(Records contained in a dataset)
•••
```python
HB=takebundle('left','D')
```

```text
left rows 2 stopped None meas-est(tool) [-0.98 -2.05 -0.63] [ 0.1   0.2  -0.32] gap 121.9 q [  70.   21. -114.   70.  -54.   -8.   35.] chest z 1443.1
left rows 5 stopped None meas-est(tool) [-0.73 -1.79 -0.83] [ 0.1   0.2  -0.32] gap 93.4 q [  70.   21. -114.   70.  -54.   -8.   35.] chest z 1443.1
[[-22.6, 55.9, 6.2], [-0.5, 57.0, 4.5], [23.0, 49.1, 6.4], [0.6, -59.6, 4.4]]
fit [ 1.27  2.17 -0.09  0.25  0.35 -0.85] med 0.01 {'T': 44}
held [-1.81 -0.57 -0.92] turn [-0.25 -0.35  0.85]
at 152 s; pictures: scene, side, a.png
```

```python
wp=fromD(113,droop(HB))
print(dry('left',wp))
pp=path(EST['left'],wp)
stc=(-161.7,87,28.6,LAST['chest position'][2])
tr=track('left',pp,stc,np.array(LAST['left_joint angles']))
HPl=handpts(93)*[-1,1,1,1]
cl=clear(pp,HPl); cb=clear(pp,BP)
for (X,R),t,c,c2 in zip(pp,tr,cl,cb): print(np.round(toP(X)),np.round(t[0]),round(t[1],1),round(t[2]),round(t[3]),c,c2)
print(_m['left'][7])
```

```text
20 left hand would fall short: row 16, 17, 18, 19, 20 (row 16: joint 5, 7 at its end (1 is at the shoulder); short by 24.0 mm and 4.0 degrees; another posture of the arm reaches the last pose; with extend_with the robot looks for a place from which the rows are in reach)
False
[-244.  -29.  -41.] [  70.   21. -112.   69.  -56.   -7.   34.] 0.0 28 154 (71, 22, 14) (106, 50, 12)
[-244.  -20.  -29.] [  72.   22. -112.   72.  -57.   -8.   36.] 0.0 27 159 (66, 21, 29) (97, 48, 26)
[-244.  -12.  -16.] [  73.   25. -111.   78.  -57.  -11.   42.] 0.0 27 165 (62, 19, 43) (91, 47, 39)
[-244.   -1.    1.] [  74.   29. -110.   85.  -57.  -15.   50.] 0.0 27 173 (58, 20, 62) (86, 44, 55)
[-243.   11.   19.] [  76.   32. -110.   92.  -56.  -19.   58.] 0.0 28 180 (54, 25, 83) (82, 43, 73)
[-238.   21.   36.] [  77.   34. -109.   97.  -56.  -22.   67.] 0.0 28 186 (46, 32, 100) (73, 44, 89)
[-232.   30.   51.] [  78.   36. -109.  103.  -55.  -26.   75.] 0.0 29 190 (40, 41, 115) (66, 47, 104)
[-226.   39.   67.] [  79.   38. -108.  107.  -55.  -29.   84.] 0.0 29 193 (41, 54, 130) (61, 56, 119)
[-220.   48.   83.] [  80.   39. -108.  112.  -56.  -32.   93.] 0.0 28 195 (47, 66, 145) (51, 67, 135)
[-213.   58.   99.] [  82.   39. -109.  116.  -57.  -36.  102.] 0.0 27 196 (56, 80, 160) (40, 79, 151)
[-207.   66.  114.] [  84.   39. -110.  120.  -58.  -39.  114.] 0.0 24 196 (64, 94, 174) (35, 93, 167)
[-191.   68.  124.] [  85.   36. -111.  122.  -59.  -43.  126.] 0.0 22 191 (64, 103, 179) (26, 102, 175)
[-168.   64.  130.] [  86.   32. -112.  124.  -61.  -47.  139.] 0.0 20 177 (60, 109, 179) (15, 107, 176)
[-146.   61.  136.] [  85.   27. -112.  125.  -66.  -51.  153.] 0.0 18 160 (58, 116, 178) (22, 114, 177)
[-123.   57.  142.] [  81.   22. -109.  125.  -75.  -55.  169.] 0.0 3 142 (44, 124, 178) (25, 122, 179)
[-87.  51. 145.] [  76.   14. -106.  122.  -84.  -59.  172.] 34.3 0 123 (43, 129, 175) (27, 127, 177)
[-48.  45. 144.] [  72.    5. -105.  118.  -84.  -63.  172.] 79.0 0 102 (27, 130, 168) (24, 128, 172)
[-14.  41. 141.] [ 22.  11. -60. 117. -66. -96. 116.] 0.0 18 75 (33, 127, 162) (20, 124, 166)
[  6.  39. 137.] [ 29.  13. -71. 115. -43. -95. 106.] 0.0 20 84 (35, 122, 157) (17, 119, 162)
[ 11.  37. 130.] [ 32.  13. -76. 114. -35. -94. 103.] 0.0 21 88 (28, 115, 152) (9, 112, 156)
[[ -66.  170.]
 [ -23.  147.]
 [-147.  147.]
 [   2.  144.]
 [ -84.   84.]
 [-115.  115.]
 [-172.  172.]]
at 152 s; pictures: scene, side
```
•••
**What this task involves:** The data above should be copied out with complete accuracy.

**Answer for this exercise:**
```python
HB=takebundle('left','D')
```

```text
left rows 2 stopped None meas-est(tool) [-0.98 -2.05 -0.63] [ 0.1   0.2  -0.32] gap 121.9 q [  70.   21. -114.   70.  -54.   -8.   35.] chest z 1443.1
left rows 5 stopped None meas-est(tool) [-0.73 -1.79 -0.83] [ 0.1   0.2  -0.32] gap 93.4 q [  70.   21. -114.   70.  -54.   -8.   35.] chest z 1443.1
[[-22.6, 55.9, 6.2], [-0.5, 57.0, 4.5], [23.0, 49.1, 6.4], [0.6, -59.6, 4.4]]
fit [ 1.27  2.17 -0.09  0.25  0.35 -0.85] med 0.01 {'T': 44}
held [-1.81 -0.57 -0.92] turn [-0.25 -0.35  0.85]
at 152 s; pictures: scene, side, a.png
```

```python
wp=fromD(113,droop(HB))
print(dry('left',wp))
pp=path(EST['left'],wp)
stc=(-161.7,87,28.6,LAST['chest position'][2])
tr=track('left',pp,stc,np.array(LAST['left_joint angles']))
HPl=handpts(93)*[-1,1,1,1]
cl=clear(pp,HPl); cb=clear(pp,BP)
for (X,R),t,c,c2 in zip(pp,tr,cl,cb): print(np.round(toP(X)),np.round(t[0]),round(t[1],1),round(t[2]),round(t[3]),c,c2)
print(_m['left'][7])
```

```text
20 left hand would fall short: row 16, 17, 18, 19, 20 (row 16: joint 5, 7 at its end (1 is at the shoulder); short by 24.0 mm and 4.0 degrees; another posture of the arm reaches the last pose; with extend_with the robot looks for a place from which the rows are in reach)
False
[-244.  -29.  -41.] [  70.   21. -112.   69.  -56.   -7.   34.] 0.0 28 154 (71, 22, 14) (106, 50, 12)
[-244.  -20.  -29.] [  72.   22. -112.   72.  -57.   -8.   36.] 0.0 27 159 (66, 21, 29) (97, 48, 26)
[-244.  -12.  -16.] [  73.   25. -111.   78.  -57.  -11.   42.] 0.0 27 165 (62, 19, 43) (91, 47, 39)
[-244.   -1.    1.] [  74.   29. -110.   85.  -57.  -15.   50.] 0.0 27 173 (58, 20, 62) (86, 44, 55)
[-243.   11.   19.] [  76.   32. -110.   92.  -56.  -19.   58.] 0.0 28 180 (54, 25, 83) (82, 43, 73)
[-238.   21.   36.] [  77.   34. -109.   97.  -56.  -22.   67.] 0.0 28 186 (46, 32, 100) (73, 44, 89)
[-232.   30.   51.] [  78.   36. -109.  103.  -55.  -26.   75.] 0.0 29 190 (40, 41, 115) (66, 47, 104)
[-226.   39.   67.] [  79.   38. -108.  107.  -55.  -29.   84.] 0.0 29 193 (41, 54, 130) (61, 56, 119)
[-220.   48.   83.] [  80.   39. -108.  112.  -56.  -32.   93.] 0.0 28 195 (47, 66, 145) (51, 67, 135)
[-213.   58.   99.] [  82.   39. -109.  116.  -57.  -36.  102.] 0.0 27 196 (56, 80, 160) (40, 79, 151)
[-207.   66.  114.] [  84.   39. -110.  120.  -58.  -39.  114.] 0.0 24 196 (64, 94, 174) (35, 93, 167)
[-191.   68.  124.] [  85.   36. -111.  122.  -59.  -43.  126.] 0.0 22 191 (64, 103, 179) (26, 102, 175)
[-168.   64.  130.] [  86.   32. -112.  124.  -61.  -47.  139.] 0.0 20 177 (60, 109, 179) (15, 107, 176)
[-146.   61.  136.] [  85.   27. -112.  125.  -66.  -51.  153.] 0.0 18 160 (58, 116, 178) (22, 114, 177)
[-123.   57.  142.] [  81.   22. -109.  125.  -75.  -55.  169.] 0.0 3 142 (44, 124, 178) (25, 122, 179)
[-87.  51. 145.] [  76.   14. -106.  122.  -84.  -59.  172.] 34.3 0 123 (43, 129, 175) (27, 127, 177)
[-48.  45. 144.] [  72.    5. -105.  118.  -84.  -63.  172.] 79.0 0 102 (27, 130, 168) (24, 128, 172)
[-14.  41. 141.] [ 22.  11. -60. 117. -66. -96. 116.] 0.0 18 75 (33, 127, 162) (20, 124, 166)
[  6.  39. 137.] [ 29.  13. -71. 115. -43. -95. 106.] 0.0 20 84 (35, 122, 157) (17, 119, 162)
[ 11.  37. 130.] [ 32.  13. -76. 114. -35. -94. 103.] 0.0 21 88 (28, 115, 152) (9, 112, 156)
[[ -66.  170.]
 [ -23.  147.]
 [-147.  147.]
 [   2.  144.]
 [ -84.   84.]
 [-115.  115.]
 [-172.  172.]]
at 152 s; pictures: scene, side
```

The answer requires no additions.